A organização ambientalista Zero defendeu hoje a declaração por parte do Governo do “estado de emergência climática”, seguindo um pedido nesse sentido do secretário-geral da ONU.

O secretário-geral das Nações Unidas pediu hoje a todos os líderes mundiais que declarem estado de emergência nos seus países até que consigam atingir a neutralidade carbónica.

A propósito deste pedido, em comunicado, a Zero lembra que a Assembleia da República aprovou no ano passado por unanimidade uma recomendação ao Governo para declarar o estado de “emergência climática”, e diz esperar “que esta intenção venha agora a concretizar-se”.
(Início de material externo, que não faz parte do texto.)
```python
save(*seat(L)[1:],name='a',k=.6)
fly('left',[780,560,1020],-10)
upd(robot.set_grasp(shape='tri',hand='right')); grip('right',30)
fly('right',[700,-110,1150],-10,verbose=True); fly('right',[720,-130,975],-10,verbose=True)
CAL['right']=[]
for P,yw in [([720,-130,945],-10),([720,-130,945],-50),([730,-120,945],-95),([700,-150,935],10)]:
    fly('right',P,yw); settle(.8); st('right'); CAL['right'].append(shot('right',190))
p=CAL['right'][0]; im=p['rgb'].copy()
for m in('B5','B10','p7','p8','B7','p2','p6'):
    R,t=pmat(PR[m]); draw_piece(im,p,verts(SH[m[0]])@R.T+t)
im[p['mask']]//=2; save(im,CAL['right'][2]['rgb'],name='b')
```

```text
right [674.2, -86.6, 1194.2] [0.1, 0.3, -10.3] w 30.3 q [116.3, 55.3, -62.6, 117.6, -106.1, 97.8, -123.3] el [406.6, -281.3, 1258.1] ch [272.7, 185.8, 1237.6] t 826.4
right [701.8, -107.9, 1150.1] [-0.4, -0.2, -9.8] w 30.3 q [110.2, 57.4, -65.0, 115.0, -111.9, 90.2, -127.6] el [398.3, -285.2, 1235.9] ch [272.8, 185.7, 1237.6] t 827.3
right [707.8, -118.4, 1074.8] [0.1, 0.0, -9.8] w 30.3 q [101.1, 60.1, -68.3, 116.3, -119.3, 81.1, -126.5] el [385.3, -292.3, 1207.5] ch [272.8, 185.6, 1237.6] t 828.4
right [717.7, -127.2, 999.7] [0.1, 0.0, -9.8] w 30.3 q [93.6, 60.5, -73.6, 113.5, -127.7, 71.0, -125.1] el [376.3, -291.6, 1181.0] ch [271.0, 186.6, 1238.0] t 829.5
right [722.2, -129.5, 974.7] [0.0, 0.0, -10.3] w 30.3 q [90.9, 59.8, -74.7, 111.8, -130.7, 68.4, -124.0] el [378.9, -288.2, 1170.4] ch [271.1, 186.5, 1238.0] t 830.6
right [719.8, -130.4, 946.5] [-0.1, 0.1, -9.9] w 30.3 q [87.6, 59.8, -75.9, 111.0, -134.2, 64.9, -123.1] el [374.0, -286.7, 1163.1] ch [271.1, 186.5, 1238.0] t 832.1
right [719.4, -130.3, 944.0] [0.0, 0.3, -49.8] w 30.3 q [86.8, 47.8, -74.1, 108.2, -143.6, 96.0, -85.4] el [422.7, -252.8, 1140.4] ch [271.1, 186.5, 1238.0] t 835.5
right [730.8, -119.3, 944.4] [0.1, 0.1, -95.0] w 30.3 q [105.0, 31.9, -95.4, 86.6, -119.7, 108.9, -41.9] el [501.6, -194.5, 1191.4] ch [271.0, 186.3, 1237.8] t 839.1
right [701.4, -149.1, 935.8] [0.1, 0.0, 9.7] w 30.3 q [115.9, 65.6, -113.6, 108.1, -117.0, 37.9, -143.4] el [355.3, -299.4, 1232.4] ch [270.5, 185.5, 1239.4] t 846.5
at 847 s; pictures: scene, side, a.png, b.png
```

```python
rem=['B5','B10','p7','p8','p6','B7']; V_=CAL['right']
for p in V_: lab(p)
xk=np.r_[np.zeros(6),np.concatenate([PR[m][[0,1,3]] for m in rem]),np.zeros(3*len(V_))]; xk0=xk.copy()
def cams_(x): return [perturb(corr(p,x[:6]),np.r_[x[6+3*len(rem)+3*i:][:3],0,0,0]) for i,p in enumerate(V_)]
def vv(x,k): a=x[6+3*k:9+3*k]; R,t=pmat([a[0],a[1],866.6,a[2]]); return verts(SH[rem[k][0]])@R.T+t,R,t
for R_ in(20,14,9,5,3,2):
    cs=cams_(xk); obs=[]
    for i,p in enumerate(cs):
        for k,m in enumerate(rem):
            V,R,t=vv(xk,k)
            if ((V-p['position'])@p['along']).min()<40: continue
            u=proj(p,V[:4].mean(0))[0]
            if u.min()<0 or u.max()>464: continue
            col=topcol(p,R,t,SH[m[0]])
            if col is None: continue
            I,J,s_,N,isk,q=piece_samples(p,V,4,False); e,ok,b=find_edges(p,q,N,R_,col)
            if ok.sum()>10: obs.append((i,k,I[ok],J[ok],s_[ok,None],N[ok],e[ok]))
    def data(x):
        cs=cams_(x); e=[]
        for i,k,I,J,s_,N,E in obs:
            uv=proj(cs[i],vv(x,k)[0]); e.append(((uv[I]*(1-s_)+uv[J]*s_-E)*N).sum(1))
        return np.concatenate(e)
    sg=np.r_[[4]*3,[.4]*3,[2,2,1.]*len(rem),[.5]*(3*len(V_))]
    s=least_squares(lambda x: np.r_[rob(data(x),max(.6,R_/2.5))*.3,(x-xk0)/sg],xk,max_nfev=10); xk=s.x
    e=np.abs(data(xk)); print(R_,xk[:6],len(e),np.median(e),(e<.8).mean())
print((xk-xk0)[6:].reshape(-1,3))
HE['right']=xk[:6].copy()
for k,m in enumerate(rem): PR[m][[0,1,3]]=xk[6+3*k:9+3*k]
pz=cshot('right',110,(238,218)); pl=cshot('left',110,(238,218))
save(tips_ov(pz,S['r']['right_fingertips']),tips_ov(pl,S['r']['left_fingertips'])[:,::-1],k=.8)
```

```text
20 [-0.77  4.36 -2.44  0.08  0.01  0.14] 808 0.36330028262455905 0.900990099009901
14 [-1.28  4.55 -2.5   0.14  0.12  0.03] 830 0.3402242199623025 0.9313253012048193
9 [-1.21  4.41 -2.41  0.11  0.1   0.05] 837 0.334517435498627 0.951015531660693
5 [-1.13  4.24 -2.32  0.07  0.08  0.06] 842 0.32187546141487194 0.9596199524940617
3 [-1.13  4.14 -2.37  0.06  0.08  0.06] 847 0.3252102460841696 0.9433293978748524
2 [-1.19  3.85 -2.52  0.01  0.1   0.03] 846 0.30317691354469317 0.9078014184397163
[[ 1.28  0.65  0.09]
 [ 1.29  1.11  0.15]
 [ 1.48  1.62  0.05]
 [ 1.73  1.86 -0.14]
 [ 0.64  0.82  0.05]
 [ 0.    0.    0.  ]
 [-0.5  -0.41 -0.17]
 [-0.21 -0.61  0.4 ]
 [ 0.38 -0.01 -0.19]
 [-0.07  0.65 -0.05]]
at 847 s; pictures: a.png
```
A ZERO reconhece o esforço do Governo relativamente a um conjunto de políticas tendentes à neutralidade climática por agora prevista para 2050, mas considera que a par de uma Lei do Clima, cuja discussão se deverá iniciar nas próximas semanas na Assembleia da República, a declaração do estado de ‘emergência climática’ pelo Governo deve fazer-nos lembrar que, apesar da grande crise atual de saúde pública, a maior ameaça deste século com custos dramáticos para todos os portugueses e para toda a humanidade e o planeta, em particular para as próximas gerações, são as alterações climáticas”, salienta a organização no comunicado.

No mesmo documento a associação considera positivo o aumento do apoio aos países em desenvolvimento para a luta contra as alterações climáticas (20 milhões de euros na próxima década, anunciou o Governo) mas considera o montante ainda assim insuficiente.

Ainda a propósito das alterações climáticas, a Zero revela no comunicado que os Estados Unidos ganharam o prémio “fóssil”, distinções pela negativa que tradicionalmente são atribuídos por associações ambientalistas aos países que mais bloqueiam os avanços das negociações sobre o aquecimento global.

Os prémios são atribuídos por votação das 1.300 organizações da sociedade civil de 130 países que fazem parte da Rede Internacional do Clima (Climate Action Network), e que desde 1999 votam por altura das conferências anuais do clima das ONU.

Os Estados Unidos ganharam o “prémio” “Fóssil Colossal de Cinco Anos”, além de outro prémio fóssil por “Não Fornecer Financiamento e Apoio”. A Austrália e o Brasil também foram distinguidos pela negativa.

Este mês devia realizar-se a cimeira sobre o clima da ONU em Glasgow mas foi adiada por um ano devido à pandemia de covid-19. Em vez dela, quando se comemoram cinco anos sobre a assinatura do Acordo de Paris sobre o clima, está a decorrer uma cimeira online de Ambição Climática, organizada pela ONU em parceria com o Reino Unido, França e Itália.

Na abertura da cimeira, António Guterres reiterou que o mundo "ainda não está a ir na direção certa" para travar as alterações climáticas e que poderá estar a caminho de "um aumento de temperatura catastrófico de mais de três graus neste século".

Apelo a todos os líderes mundiais para declararem estado de emergência climática nos seus países até que se atinja a neutralidade nas emissões de dióxido de carbono. Já houve 38 países que o fizeram. Imploro a todos os outros que os sigam", declarou.